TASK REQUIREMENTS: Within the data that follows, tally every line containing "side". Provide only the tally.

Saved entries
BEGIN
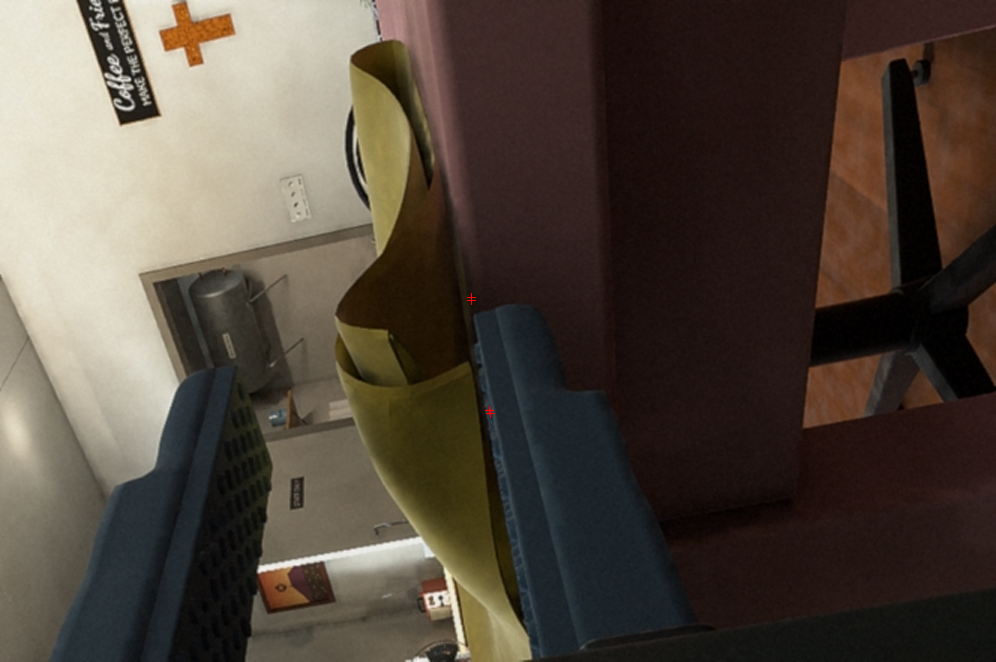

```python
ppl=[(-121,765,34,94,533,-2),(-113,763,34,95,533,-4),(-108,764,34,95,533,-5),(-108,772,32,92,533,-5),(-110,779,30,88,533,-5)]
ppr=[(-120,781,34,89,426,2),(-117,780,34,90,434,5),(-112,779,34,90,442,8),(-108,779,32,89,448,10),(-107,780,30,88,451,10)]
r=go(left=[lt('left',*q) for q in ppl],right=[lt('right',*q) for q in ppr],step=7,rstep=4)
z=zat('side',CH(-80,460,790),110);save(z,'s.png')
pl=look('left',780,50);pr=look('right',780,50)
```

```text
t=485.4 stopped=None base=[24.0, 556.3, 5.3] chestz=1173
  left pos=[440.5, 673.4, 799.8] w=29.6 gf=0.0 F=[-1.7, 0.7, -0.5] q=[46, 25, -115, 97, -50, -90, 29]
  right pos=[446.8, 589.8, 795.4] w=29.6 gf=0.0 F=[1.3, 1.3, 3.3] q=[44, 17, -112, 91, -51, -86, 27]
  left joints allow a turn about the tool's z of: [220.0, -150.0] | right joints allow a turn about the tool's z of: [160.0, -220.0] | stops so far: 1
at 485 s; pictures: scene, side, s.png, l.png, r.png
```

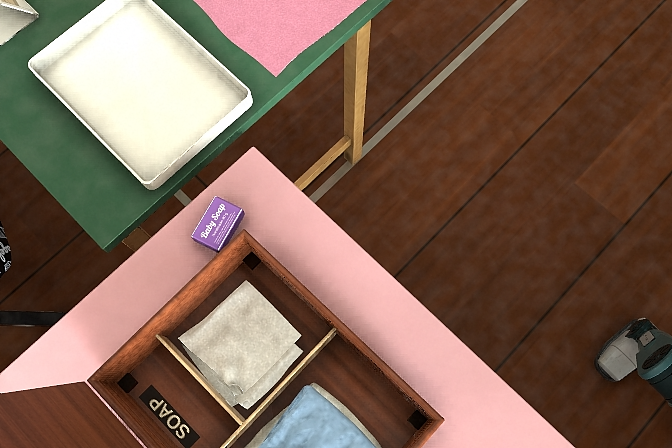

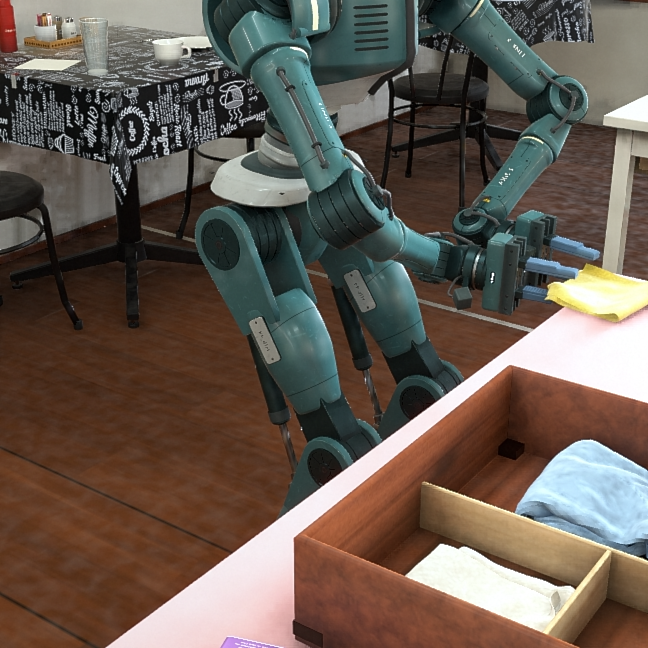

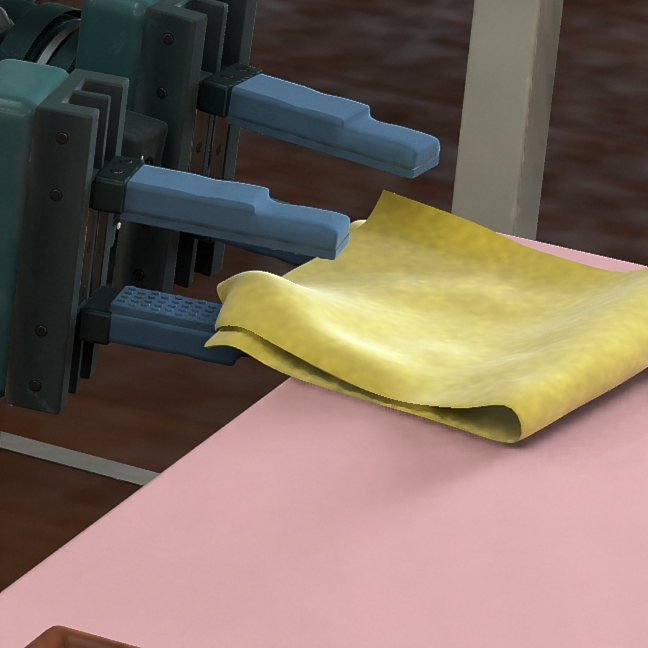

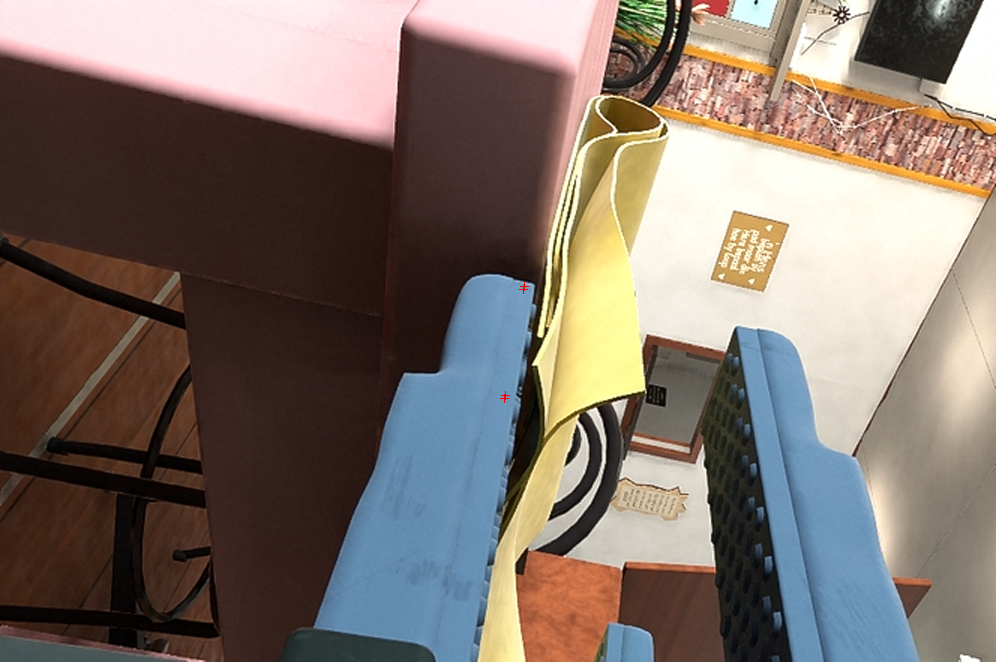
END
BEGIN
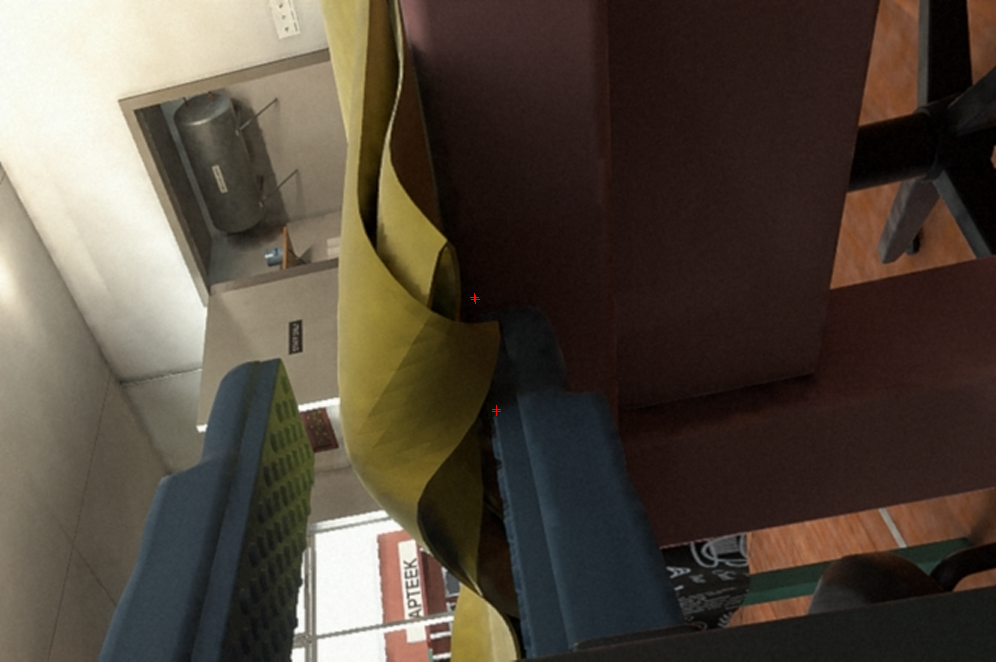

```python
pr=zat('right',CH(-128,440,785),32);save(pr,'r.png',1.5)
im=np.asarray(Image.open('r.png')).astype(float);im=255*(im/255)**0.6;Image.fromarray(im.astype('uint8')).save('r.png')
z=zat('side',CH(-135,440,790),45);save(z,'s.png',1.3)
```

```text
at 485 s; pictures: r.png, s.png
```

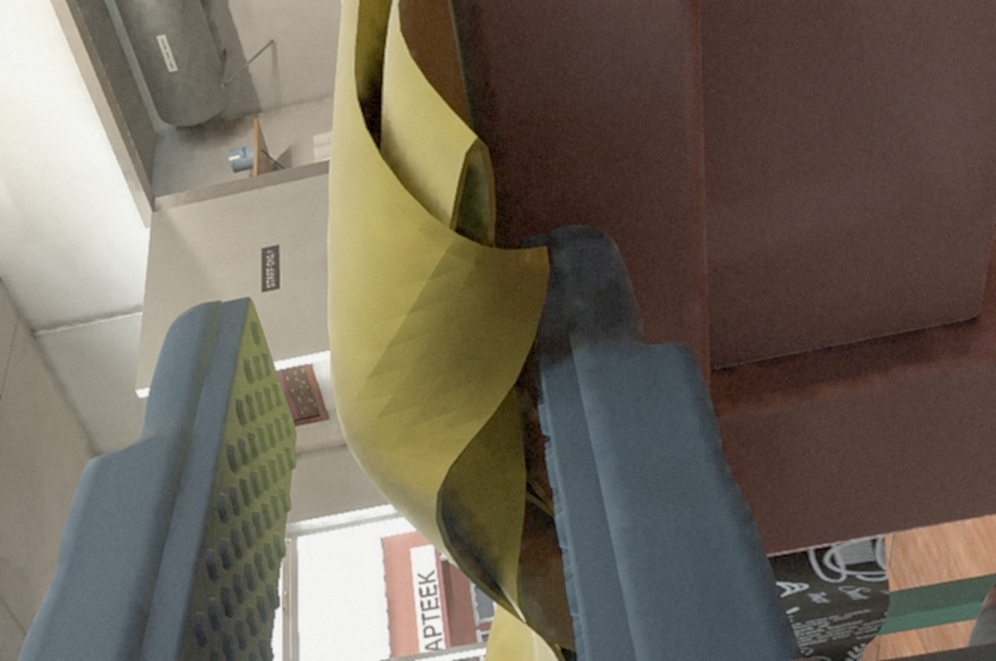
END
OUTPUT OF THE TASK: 3